Saya mengawali catatan argumentasi dan pengalaman ini dengan dua latar-landasan tentang Islam dan Perdamaian yang pertama saya kutip dari Hermanto Harun, Alumnus Universitas Al Azhar Mesir dan dosen Fakultas Syariah IAIN STS Jambi dan kedua berdasarkan kesaksian dan pengalaman saya pribadi dalam keseharian hidup saya bersama para santri dan santriwati di sebuah pasantren di Nanggroe Aceh Darusallam.

Pertama, menurun Harun, dalam tulisannya yang berjudul ‘Islam dan Perdamaian’ Islam sejatinya diturunkan oleh Allah SWT ke muka bumi dengan perantaraan Nabi yang diutus kepada seluruh manusia untuk menjadi rahmat bagi seluruh alam (Qs. 21:107) dan bukan hanya pengikut semata. Islam pada intinya, tulis Harun lebih lanjut, bertujuan untuk menciptakan perdamaian dan keadilan bagi seluruh manusia, sesuai dengan nama agama ini : Al-Islam. Harun mengutip al-Ghazali, secara leksikal Islam dalam bahasa al-Quran, bukan nama dari agama tertentu, melainkan nama dari persekutuan agama yang dibawa oleh Nab-Nabi dan dinisbatkan kepada seluruh pengikut mereka.

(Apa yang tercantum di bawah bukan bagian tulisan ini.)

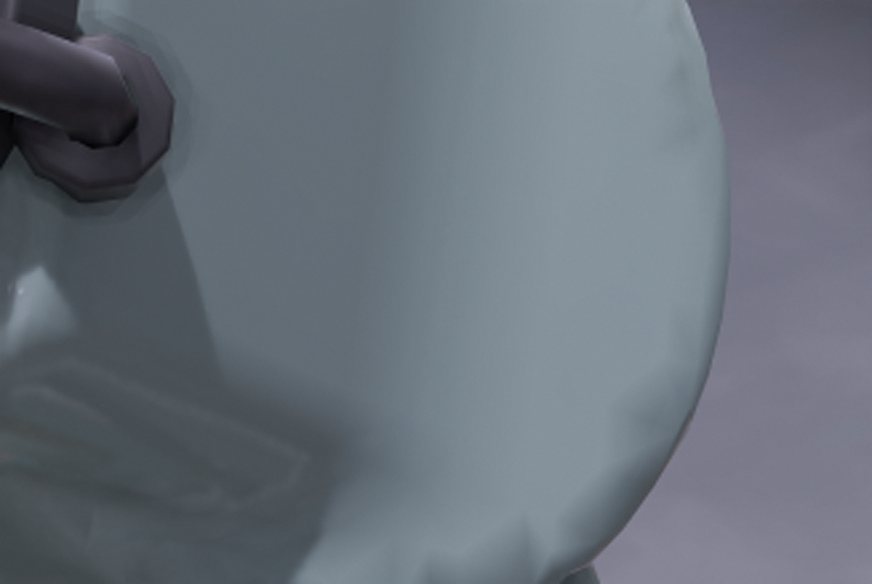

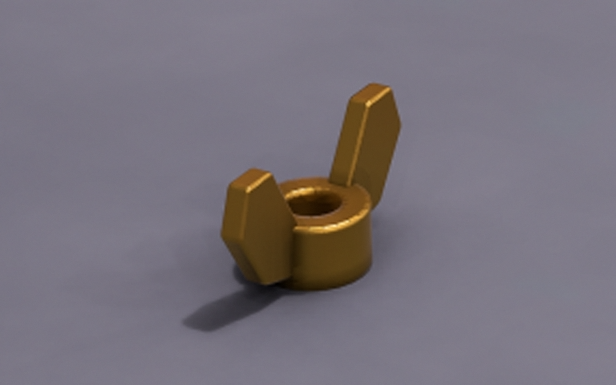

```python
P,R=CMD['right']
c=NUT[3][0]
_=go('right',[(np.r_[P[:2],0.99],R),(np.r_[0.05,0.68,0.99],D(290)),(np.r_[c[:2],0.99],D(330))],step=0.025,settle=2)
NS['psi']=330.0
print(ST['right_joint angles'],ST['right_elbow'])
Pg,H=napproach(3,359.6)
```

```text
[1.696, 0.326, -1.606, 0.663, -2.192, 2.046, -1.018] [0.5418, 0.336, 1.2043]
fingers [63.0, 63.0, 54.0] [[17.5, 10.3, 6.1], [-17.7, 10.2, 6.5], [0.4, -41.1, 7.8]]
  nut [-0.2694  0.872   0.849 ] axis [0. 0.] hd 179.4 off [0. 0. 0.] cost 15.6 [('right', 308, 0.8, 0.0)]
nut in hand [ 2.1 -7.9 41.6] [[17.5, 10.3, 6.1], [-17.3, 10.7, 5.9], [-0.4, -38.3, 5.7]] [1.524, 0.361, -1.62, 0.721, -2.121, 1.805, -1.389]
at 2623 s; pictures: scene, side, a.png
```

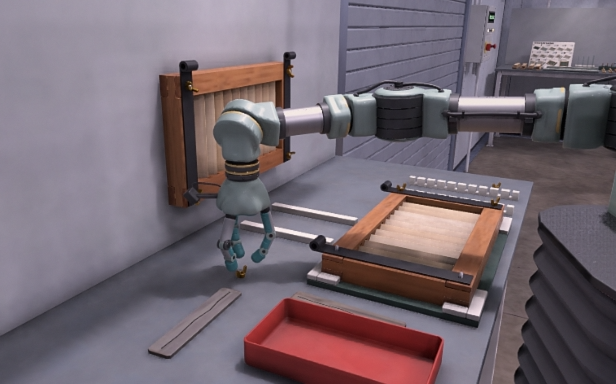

Itulah misi dan tujuan diturunkannya Islam kepada manusia. Karena itu, Islam diturunkan tidak untuk memelihara permusuhan atau menyebarkan dendam kesumat di antara umat manusia. Jelas Harun lebih lanjut, konsepsi dan fakta-fakta sejarah Islam menunjukkan bagaimana sikap toleransi (tasawuf) dan kasih sayang kaum muslimin terhadap pemeluk agama lain, baik yang tergolong ke dalam ahl-alkitab maupun kaum mushrik, bahkan terhadap seluruh makhluk, Islam mendahulukan sikap kasih sayang, keharmonisan dan kedamaian.

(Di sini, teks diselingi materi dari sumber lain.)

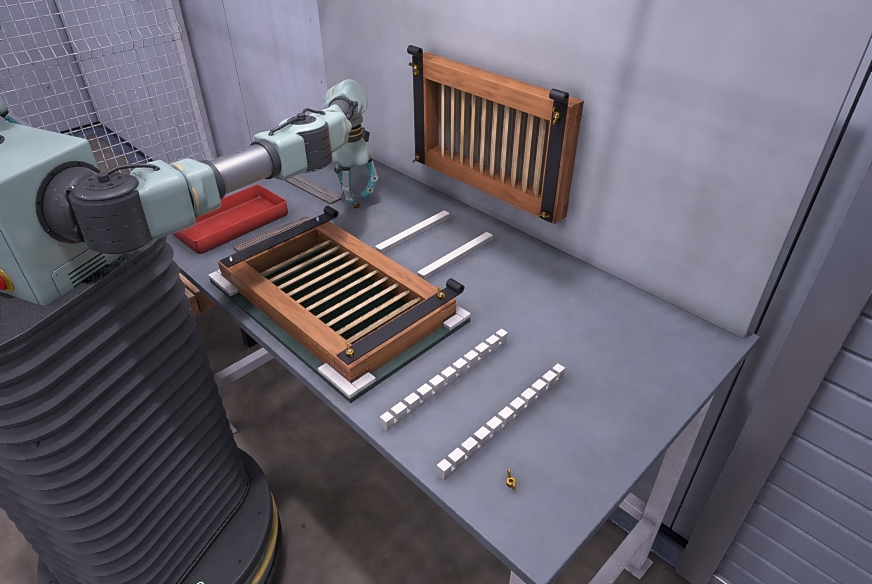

Kedua, berdasarkan kesaksian dan pengalaman pribadi dalam keseharian hidup saya selama hampir kurang lebih dua tahun bersama para santri dan santriwati di salah satu pasantren di Nanggroe Aceh Darusallam, saya menyimpulkan bahwa Islam sama sekali tidak mengajarkan kekerasan dalam bentuk apa pun. Suatu ketika pemimpin pasantren yang sering saya panggil Abu mengatakan kepada saya ‘kepada binatang saja kita harus menghargai hak hidupnya, apalagi kepada manusia. Jadi dalam Islam tidak ada kekerasan. Yang ada adalah toleransi, kasih sayang dan kerhamonisan”

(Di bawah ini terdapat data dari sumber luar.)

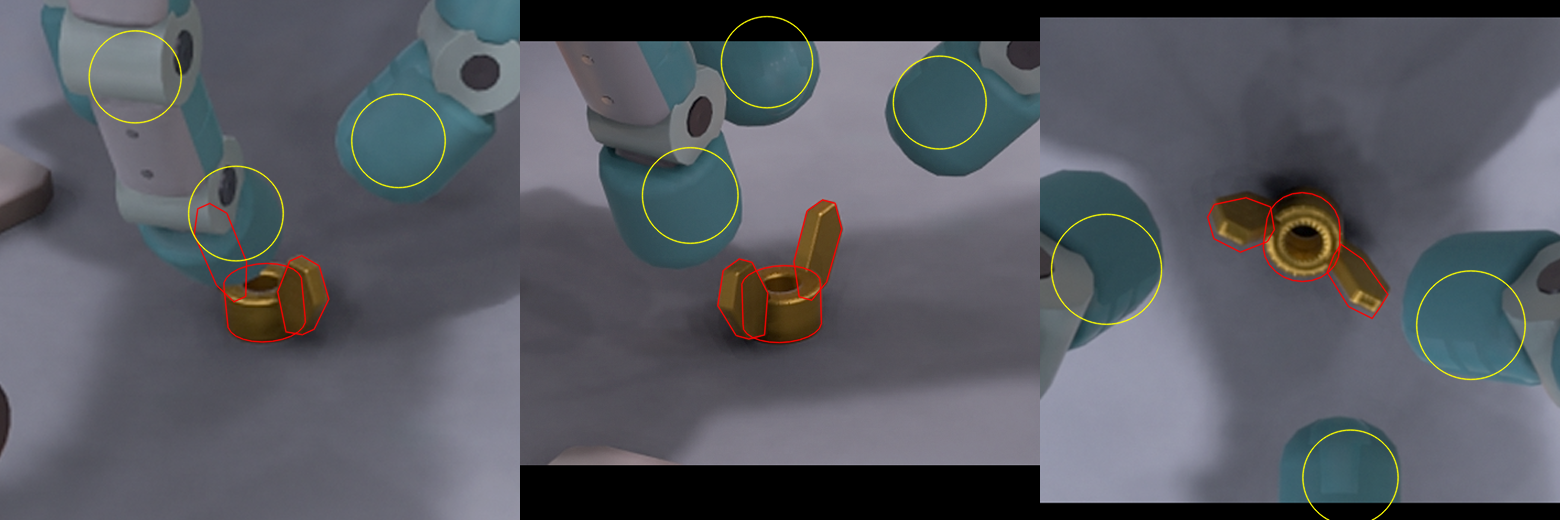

Kata Abu lebih lanjut “pelaku teror itu menyebut dirinya beragama, tetapi sebenarnya tidak, karena mereka tidak beriman kepada Allah SWT” kalimat inilah yang paling menyentuh hati saya. Bahwa sesungguhnya beragama saja tidak cukup tetapi harus memiliki iman. Berlatarkan dua argumen di atas saya meyakini dengan sungguh bahwa yang melakukan berbagai aksi kekerasan dengan tameng agama Islam sebenarnya bukan seorang Muslim, tetapi sekumpulan orang kafir. Sekumpulan orang yang hanya menyebut dirinya sebagai beragama, tetapi sebetulnya tidak beriman kepada Allah SWT.

Sejujurnya saya bukan seorang Muslim, saya seorang Kristen Katolik. Tetapi ketika mendengar berita media dan isu gosip ‘tahi burung’ yang mengatakan bahwa yang melakukan berbagai tindak kekerasan dengan jalan teror dalah seorang muslim, maka saya pun merasa tidak tenang. Saya pun harus angkat bicara dan sebagai seorang umat beragama saya wajib mempertahankan hakikat Islam yang sesungguhnya. Bahwa Islam adalah agama penuh damai dan kasih sayang, seperti apa yang diaajarkan dalam agama saya.

Sebagai warga bangsa dan umat beragama (apa pun) seharusnya kita bersikap jernih dalam menilai dan mengambil sikap. Bahwa sesungguhnya Agama apa pun tidak mengajaarkan kekerasan dan sikap dendam apalagi permusuhan dan perang. Islam, Katolik, Kristen, Hindu, Budha, KongHuFu adalah agama kasih dan damai.